第53話 ロザリー=モレル
「来なさいっ! 来るならどこからでも……出来れば来ないで欲しいけど、来なさーいっ!」
遺跡の地下へ入る直前に、アーニャが良く分からない事を叫びながら、気合を入れている。
チラりと周囲を見ると、観光客らしき人たちや、露店の人たちに物凄く見られているけど、まぁいいか。
再び遺跡の地下を進んで行くが、前回同様に結界の場所までは何も現れなかった。
「よし、じゃあ二人とも準備は良い?」
「うん、大丈夫ー!」
セシルは相変わらず余裕たっぷりなのだが、
「ま、任せてください。何かあれば一気に全部投げつけます」
「いや、ダメだから。あくまでメインは俺のポーションで、囲まれたり、数が多い場合にアーニャの出番だからね? アーニャの持つホーリー・インセンスの方が数が少ないんだからさ」
「だ、大丈夫です……きっと」
アーニャは既にテンパリかけている。
前回はアーニャが腕にしがみ付いてきて、動きにくくなってしまった。
だったら、今回は先に俺から手を握っておけばどうだろうか。
それならしがみ付かれるよりは動き易いし、いざとなれば手を離せば良いし。
有無を言わさずアーニャの右手を握ると、
「よし、二人とも。行くよっ!」
「――っ! ずるいっ! ボクもっ!」
セシルが俺の右手を握ろうとしてきた。
「いや、右手を塞がれると困るんだけど」
「……じゃあ、おんぶっ! おーんーぶーっ!」
なんでだよ。
だけど、俺が突っ込む前に問答無用でセシルが俺の背中へ飛び付いてきた。
……って、このままだとセシルが落ちる! というか、セシルが俺の首に手を回しているから、俺が死ぬ。
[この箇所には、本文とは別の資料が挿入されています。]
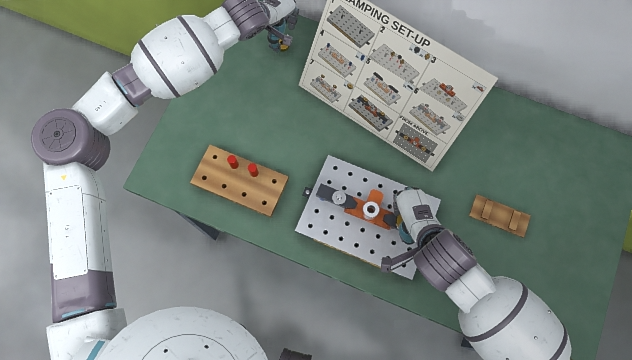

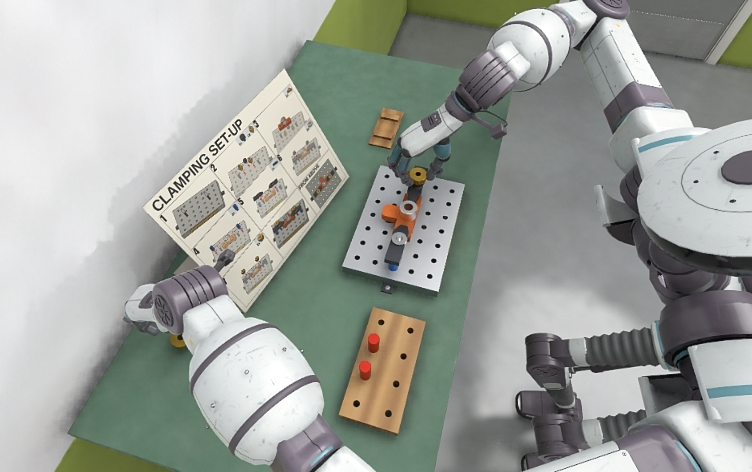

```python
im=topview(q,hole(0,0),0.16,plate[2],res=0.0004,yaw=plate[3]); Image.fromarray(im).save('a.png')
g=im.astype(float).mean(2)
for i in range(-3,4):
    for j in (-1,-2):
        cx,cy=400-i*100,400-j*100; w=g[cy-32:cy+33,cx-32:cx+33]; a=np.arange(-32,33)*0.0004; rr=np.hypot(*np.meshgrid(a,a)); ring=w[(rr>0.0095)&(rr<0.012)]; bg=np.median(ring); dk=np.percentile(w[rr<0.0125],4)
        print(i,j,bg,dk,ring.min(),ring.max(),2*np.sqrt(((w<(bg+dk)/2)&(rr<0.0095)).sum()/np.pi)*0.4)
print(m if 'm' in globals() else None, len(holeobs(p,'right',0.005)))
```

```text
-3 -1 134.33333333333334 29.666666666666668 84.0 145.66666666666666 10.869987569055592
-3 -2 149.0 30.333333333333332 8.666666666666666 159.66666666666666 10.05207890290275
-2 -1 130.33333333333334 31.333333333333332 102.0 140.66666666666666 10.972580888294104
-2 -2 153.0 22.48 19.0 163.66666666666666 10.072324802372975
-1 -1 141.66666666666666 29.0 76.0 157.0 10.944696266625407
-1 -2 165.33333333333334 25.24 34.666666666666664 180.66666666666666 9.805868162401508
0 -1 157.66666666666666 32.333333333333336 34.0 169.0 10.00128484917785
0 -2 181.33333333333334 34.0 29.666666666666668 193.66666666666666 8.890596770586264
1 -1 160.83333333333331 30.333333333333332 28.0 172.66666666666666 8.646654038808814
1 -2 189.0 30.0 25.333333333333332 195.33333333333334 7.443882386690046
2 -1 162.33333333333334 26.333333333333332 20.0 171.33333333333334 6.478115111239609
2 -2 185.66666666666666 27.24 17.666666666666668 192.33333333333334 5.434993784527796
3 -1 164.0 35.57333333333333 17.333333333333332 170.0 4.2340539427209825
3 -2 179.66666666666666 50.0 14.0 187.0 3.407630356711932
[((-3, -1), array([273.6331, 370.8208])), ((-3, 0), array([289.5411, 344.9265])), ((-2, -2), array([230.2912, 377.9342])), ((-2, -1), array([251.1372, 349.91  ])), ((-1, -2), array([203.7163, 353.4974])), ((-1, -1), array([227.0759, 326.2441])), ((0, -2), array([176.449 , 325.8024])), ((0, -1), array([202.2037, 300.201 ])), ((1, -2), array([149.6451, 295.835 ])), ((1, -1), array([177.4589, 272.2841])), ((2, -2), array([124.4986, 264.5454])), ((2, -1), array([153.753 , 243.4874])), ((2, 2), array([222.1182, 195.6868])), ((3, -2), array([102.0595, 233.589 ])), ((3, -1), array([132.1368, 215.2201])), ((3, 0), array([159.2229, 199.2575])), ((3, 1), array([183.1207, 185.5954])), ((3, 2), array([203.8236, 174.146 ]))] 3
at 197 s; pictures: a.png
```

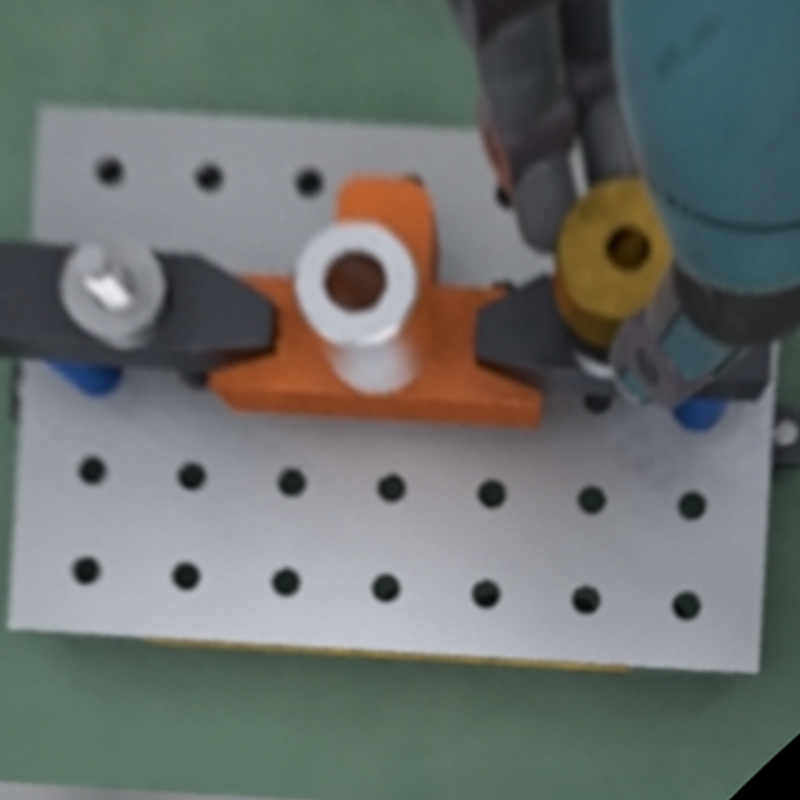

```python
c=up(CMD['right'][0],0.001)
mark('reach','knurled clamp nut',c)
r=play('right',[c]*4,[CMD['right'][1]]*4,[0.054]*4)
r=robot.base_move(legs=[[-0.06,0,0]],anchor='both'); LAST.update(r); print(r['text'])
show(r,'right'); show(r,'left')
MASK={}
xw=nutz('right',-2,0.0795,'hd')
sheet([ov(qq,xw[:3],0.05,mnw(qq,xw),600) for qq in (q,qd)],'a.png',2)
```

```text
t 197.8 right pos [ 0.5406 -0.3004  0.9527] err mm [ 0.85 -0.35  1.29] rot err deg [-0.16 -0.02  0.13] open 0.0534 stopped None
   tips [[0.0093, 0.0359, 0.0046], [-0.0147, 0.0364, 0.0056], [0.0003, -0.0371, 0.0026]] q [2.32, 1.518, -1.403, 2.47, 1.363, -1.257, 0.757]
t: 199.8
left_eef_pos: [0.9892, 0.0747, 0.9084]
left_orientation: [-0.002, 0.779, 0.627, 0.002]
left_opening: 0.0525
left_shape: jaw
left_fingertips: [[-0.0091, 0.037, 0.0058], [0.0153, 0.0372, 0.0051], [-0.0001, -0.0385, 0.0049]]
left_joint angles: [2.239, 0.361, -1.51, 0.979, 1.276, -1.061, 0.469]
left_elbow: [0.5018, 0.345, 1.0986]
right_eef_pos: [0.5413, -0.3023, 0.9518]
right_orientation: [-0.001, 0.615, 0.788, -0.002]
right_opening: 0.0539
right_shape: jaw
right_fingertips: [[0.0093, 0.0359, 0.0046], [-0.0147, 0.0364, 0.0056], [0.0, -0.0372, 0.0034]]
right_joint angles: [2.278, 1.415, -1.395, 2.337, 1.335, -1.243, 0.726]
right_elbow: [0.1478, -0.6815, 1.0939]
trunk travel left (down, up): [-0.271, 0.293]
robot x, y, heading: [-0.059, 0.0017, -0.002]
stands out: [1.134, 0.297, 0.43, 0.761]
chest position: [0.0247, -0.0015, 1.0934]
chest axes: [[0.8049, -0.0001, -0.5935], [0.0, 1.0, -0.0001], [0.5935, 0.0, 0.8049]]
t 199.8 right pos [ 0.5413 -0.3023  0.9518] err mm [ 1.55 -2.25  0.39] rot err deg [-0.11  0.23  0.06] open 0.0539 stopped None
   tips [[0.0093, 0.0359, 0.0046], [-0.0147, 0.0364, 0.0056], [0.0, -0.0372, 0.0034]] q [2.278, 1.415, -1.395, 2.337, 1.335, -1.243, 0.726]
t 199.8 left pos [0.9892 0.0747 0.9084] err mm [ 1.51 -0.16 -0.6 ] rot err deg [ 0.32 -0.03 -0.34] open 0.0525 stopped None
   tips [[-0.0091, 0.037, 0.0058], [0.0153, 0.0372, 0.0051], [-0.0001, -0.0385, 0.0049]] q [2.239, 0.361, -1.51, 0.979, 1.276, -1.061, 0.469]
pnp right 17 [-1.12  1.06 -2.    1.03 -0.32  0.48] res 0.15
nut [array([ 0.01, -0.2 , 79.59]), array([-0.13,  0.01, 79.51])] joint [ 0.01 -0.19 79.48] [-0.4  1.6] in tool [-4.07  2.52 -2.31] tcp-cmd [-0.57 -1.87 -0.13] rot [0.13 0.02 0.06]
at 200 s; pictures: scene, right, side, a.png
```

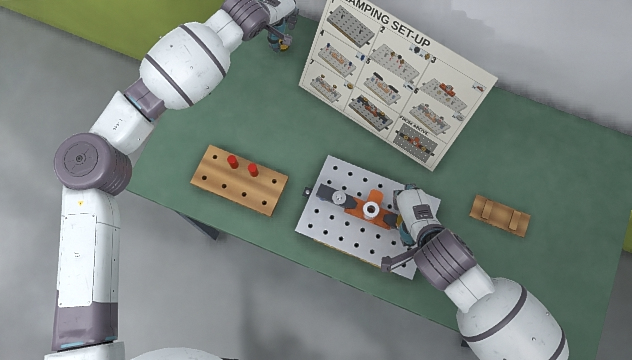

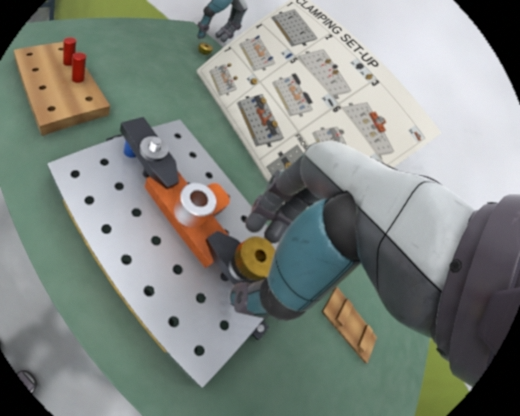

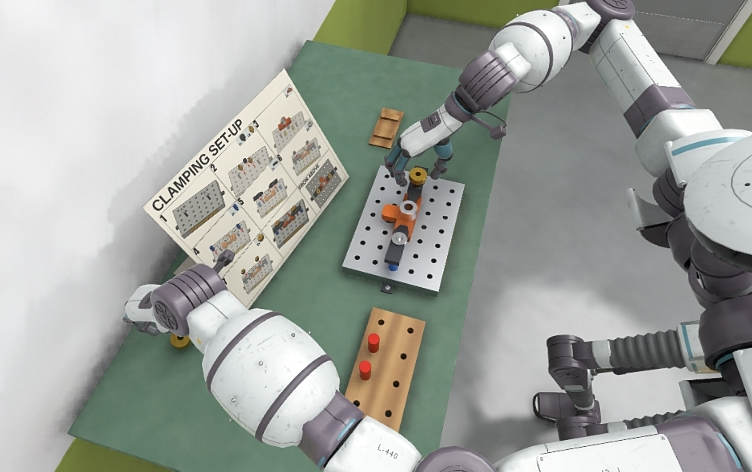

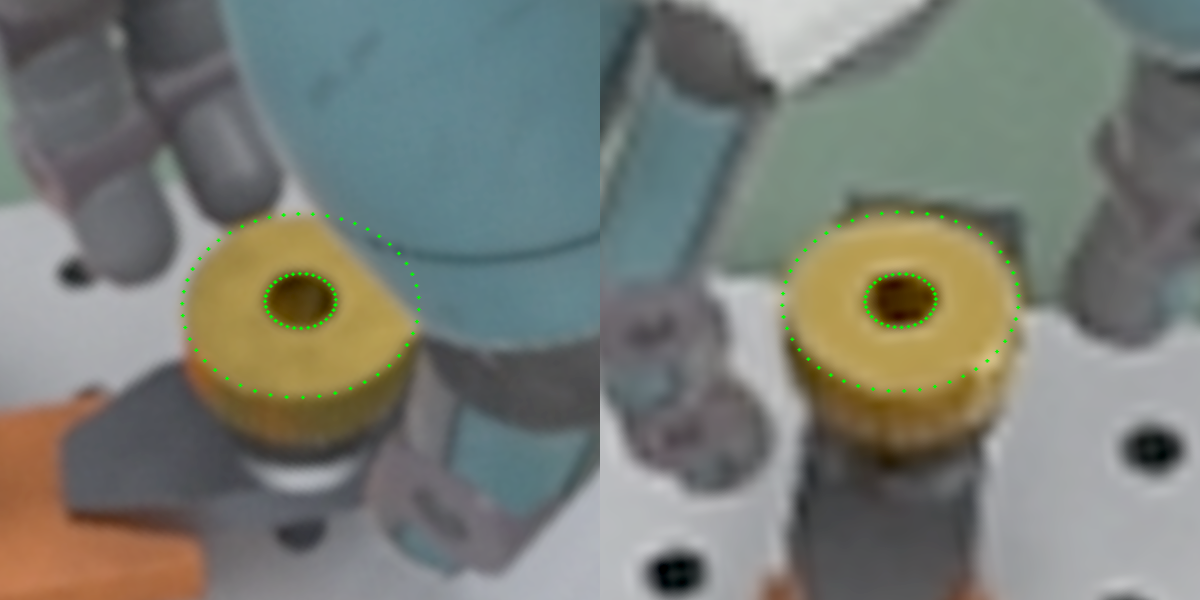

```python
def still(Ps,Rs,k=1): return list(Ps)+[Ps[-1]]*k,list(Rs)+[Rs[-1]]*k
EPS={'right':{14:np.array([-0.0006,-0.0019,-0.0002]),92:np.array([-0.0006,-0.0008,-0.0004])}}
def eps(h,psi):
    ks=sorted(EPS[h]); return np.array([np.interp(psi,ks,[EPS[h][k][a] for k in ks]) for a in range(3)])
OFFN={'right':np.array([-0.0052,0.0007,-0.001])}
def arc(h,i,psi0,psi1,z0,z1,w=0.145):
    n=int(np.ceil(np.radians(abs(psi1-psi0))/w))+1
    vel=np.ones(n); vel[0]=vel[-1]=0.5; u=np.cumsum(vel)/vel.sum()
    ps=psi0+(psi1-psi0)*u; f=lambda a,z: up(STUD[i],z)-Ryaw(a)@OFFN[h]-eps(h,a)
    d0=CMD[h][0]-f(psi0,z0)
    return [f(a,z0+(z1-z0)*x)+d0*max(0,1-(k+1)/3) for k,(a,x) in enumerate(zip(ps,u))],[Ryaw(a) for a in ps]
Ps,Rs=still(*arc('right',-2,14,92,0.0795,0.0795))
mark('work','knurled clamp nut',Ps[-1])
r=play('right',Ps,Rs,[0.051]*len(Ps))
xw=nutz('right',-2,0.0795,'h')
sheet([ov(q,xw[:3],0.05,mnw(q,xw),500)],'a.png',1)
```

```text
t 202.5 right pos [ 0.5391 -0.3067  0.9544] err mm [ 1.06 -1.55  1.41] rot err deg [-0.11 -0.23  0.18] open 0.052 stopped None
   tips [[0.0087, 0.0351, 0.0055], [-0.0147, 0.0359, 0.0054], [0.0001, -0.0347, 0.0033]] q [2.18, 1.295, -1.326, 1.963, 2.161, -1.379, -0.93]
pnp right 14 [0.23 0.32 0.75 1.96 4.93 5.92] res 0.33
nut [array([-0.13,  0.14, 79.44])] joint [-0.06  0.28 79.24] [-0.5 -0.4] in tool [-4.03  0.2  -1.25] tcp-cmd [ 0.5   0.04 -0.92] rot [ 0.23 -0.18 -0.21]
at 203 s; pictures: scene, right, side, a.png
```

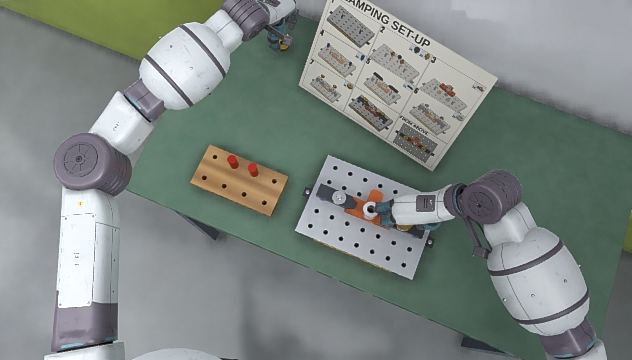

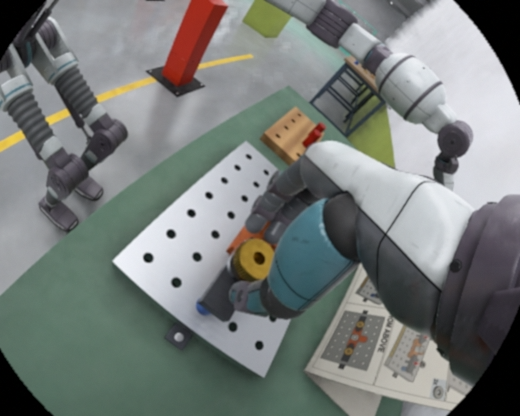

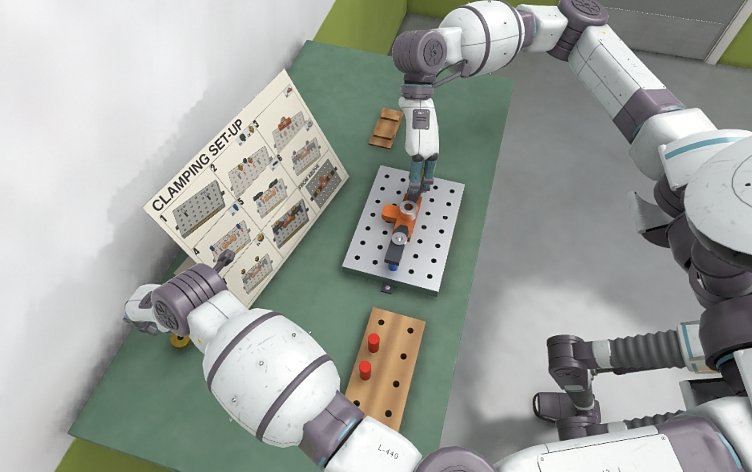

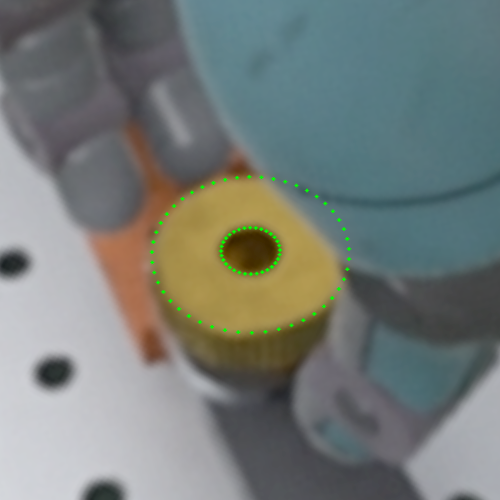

仕方なくアーニャの手を離して左手でセシルの太ももを支えると、
「やだっ! リュージさんっ! 一人にしないでっ!」
いや、一人に……って、すぐ隣に居るよね?
結局、アーニャが俺の左腕にしがみつき……これ、前回よりも酷くなってないか?
「リュージ殿! 頼みましたぞぉぉぉっ!」
ヴィックに応援されながら、重い足取りで――セシルをおんぶしながら、アーニャを引っ張り――結界の中へと入って行く。
暫くは何事も無く進んで行くけれど、昨日と同じ場所に差し掛かると、カツカツと足音が聞こえてきた。
「二人とも、スケルトンが来るよっ!」
「うん。お兄さん、頑張ってねー」
「リュージさん! 任せましたっ!」
セシルは俺の背中から降りる気が無いし、アーニャはグイグイと俺を前に押し出す。
いや、もともと主戦力は俺だって自分で言ったんだけどさ。
何か考えていたのとは色々と違う気がするなと思いつつ、倉魔法でクリア・ポーション(B)を取り出した。
ビンの蓋を開け、
「とりゃっ!」
タイミングを見計らって、中身を掛けた……けど、ビンの口が小さいからか、一度に少ししか掛けられない。
これは、失敗か!? と思ったら、ポーションが三分の一程度しか減っていないというのに、スケルトンが消滅した。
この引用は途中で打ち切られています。